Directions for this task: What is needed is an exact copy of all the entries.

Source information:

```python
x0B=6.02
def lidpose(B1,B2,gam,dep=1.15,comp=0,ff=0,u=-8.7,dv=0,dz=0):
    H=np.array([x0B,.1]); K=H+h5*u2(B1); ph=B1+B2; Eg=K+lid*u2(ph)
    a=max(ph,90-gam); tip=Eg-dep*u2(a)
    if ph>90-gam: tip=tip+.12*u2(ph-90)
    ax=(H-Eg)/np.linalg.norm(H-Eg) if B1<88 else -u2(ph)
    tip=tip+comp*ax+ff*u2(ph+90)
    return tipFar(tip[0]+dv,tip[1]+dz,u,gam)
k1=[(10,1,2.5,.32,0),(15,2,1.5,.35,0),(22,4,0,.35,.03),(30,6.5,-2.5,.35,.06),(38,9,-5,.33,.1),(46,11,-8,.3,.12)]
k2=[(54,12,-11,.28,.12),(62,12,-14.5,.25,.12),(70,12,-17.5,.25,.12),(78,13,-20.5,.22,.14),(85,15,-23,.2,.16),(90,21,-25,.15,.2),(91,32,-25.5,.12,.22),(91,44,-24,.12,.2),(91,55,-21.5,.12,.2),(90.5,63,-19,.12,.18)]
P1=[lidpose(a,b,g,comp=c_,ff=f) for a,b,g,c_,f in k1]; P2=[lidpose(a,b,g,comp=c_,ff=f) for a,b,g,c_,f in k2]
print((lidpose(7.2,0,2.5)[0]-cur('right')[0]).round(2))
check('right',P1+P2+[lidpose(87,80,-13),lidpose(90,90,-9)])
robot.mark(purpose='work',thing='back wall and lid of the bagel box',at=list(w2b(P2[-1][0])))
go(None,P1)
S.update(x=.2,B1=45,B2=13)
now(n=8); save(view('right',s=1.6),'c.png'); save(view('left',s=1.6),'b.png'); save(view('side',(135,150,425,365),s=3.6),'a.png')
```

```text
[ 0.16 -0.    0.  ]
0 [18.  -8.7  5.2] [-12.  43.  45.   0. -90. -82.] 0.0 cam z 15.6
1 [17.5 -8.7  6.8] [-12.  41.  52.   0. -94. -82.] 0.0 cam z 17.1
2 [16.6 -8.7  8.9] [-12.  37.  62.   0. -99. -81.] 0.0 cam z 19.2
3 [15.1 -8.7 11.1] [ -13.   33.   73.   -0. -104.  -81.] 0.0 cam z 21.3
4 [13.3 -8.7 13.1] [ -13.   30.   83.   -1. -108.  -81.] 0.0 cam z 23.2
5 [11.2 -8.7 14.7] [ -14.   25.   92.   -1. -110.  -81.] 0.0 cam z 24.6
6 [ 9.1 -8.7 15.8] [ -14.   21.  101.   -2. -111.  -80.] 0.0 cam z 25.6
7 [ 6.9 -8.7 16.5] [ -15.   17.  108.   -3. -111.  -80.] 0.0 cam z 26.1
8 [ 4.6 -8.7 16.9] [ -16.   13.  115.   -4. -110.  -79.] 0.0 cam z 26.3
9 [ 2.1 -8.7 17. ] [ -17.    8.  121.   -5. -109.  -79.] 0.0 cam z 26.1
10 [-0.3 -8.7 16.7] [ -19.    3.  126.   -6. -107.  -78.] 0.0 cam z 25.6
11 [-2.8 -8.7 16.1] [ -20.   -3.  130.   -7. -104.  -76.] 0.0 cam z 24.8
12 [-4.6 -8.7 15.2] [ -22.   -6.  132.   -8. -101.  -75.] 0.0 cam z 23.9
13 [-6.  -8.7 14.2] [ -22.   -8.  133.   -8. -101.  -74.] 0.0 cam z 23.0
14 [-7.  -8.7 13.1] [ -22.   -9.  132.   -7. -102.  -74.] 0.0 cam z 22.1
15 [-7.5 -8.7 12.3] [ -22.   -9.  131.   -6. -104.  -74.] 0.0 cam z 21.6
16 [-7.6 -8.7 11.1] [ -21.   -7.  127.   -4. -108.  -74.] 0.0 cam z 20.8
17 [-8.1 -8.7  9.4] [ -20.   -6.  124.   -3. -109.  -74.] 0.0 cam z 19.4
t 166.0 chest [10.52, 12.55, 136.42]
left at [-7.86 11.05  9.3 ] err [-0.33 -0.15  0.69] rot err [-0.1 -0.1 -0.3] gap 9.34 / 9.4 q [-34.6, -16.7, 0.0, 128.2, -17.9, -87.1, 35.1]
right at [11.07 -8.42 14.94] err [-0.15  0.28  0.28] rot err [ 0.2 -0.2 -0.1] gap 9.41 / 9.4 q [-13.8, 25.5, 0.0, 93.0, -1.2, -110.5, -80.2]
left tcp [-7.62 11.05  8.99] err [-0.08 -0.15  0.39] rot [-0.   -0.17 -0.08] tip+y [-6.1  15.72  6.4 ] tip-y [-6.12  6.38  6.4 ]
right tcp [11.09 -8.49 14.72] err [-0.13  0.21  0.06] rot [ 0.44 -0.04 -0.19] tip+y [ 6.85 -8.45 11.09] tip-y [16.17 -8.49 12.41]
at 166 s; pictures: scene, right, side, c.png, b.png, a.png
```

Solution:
```python
x0B=6.02
def lidpose(B1,B2,gam,dep=1.15,comp=0,ff=0,u=-8.7,dv=0,dz=0):
    H=np.array([x0B,.1]); K=H+h5*u2(B1); ph=B1+B2; Eg=K+lid*u2(ph)
    a=max(ph,90-gam); tip=Eg-dep*u2(a)
    if ph>90-gam: tip=tip+.12*u2(ph-90)
    ax=(H-Eg)/np.linalg.norm(H-Eg) if B1<88 else -u2(ph)
    tip=tip+comp*ax+ff*u2(ph+90)
    return tipFar(tip[0]+dv,tip[1]+dz,u,gam)
k1=[(10,1,2.5,.32,0),(15,2,1.5,.35,0),(22,4,0,.35,.03),(30,6.5,-2.5,.35,.06),(38,9,-5,.33,.1),(46,11,-8,.3,.12)]
k2=[(54,12,-11,.28,.12),(62,12,-14.5,.25,.12),(70,12,-17.5,.25,.12),(78,13,-20.5,.22,.14),(85,15,-23,.2,.16),(90,21,-25,.15,.2),(91,32,-25.5,.12,.22),(91,44,-24,.12,.2),(91,55,-21.5,.12,.2),(90.5,63,-19,.12,.18)]
P1=[lidpose(a,b,g,comp=c_,ff=f) for a,b,g,c_,f in k1]; P2=[lidpose(a,b,g,comp=c_,ff=f) for a,b,g,c_,f in k2]
print((lidpose(7.2,0,2.5)[0]-cur('right')[0]).round(2))
check('right',P1+P2+[lidpose(87,80,-13),lidpose(90,90,-9)])
robot.mark(purpose='work',thing='back wall and lid of the bagel box',at=list(w2b(P2[-1][0])))
go(None,P1)
S.update(x=.2,B1=45,B2=13)
now(n=8); save(view('right',s=1.6),'c.png'); save(view('left',s=1.6),'b.png'); save(view('side',(135,150,425,365),s=3.6),'a.png')
```

```text
[ 0.16 -0.    0.  ]
0 [18.  -8.7  5.2] [-12.  43.  45.   0. -90. -82.] 0.0 cam z 15.6
1 [17.5 -8.7  6.8] [-12.  41.  52.   0. -94. -82.] 0.0 cam z 17.1
2 [16.6 -8.7  8.9] [-12.  37.  62.   0. -99. -81.] 0.0 cam z 19.2
3 [15.1 -8.7 11.1] [ -13.   33.   73.   -0. -104.  -81.] 0.0 cam z 21.3
4 [13.3 -8.7 13.1] [ -13.   30.   83.   -1. -108.  -81.] 0.0 cam z 23.2
5 [11.2 -8.7 14.7] [ -14.   25.   92.   -1. -110.  -81.] 0.0 cam z 24.6
6 [ 9.1 -8.7 15.8] [ -14.   21.  101.   -2. -111.  -80.] 0.0 cam z 25.6
7 [ 6.9 -8.7 16.5] [ -15.   17.  108.   -3. -111.  -80.] 0.0 cam z 26.1
8 [ 4.6 -8.7 16.9] [ -16.   13.  115.   -4. -110.  -79.] 0.0 cam z 26.3
9 [ 2.1 -8.7 17. ] [ -17.    8.  121.   -5. -109.  -79.] 0.0 cam z 26.1
10 [-0.3 -8.7 16.7] [ -19.    3.  126.   -6. -107.  -78.] 0.0 cam z 25.6
11 [-2.8 -8.7 16.1] [ -20.   -3.  130.   -7. -104.  -76.] 0.0 cam z 24.8
12 [-4.6 -8.7 15.2] [ -22.   -6.  132.   -8. -101.  -75.] 0.0 cam z 23.9
13 [-6.  -8.7 14.2] [ -22.   -8.  133.   -8. -101.  -74.] 0.0 cam z 23.0
14 [-7.  -8.7 13.1] [ -22.   -9.  132.   -7. -102.  -74.] 0.0 cam z 22.1
15 [-7.5 -8.7 12.3] [ -22.   -9.  131.   -6. -104.  -74.] 0.0 cam z 21.6
16 [-7.6 -8.7 11.1] [ -21.   -7.  127.   -4. -108.  -74.] 0.0 cam z 20.8
17 [-8.1 -8.7  9.4] [ -20.   -6.  124.   -3. -109.  -74.] 0.0 cam z 19.4
t 166.0 chest [10.52, 12.55, 136.42]
left at [-7.86 11.05  9.3 ] err [-0.33 -0.15  0.69] rot err [-0.1 -0.1 -0.3] gap 9.34 / 9.4 q [-34.6, -16.7, 0.0, 128.2, -17.9, -87.1, 35.1]
right at [11.07 -8.42 14.94] err [-0.15  0.28  0.28] rot err [ 0.2 -0.2 -0.1] gap 9.41 / 9.4 q [-13.8, 25.5, 0.0, 93.0, -1.2, -110.5, -80.2]
left tcp [-7.62 11.05  8.99] err [-0.08 -0.15  0.39] rot [-0.   -0.17 -0.08] tip+y [-6.1  15.72  6.4 ] tip-y [-6.12  6.38  6.4 ]
right tcp [11.09 -8.49 14.72] err [-0.13  0.21  0.06] rot [ 0.44 -0.04 -0.19] tip+y [ 6.85 -8.45 11.09] tip-y [16.17 -8.49 12.41]
at 166 s; pictures: scene, right, side, c.png, b.png, a.png
```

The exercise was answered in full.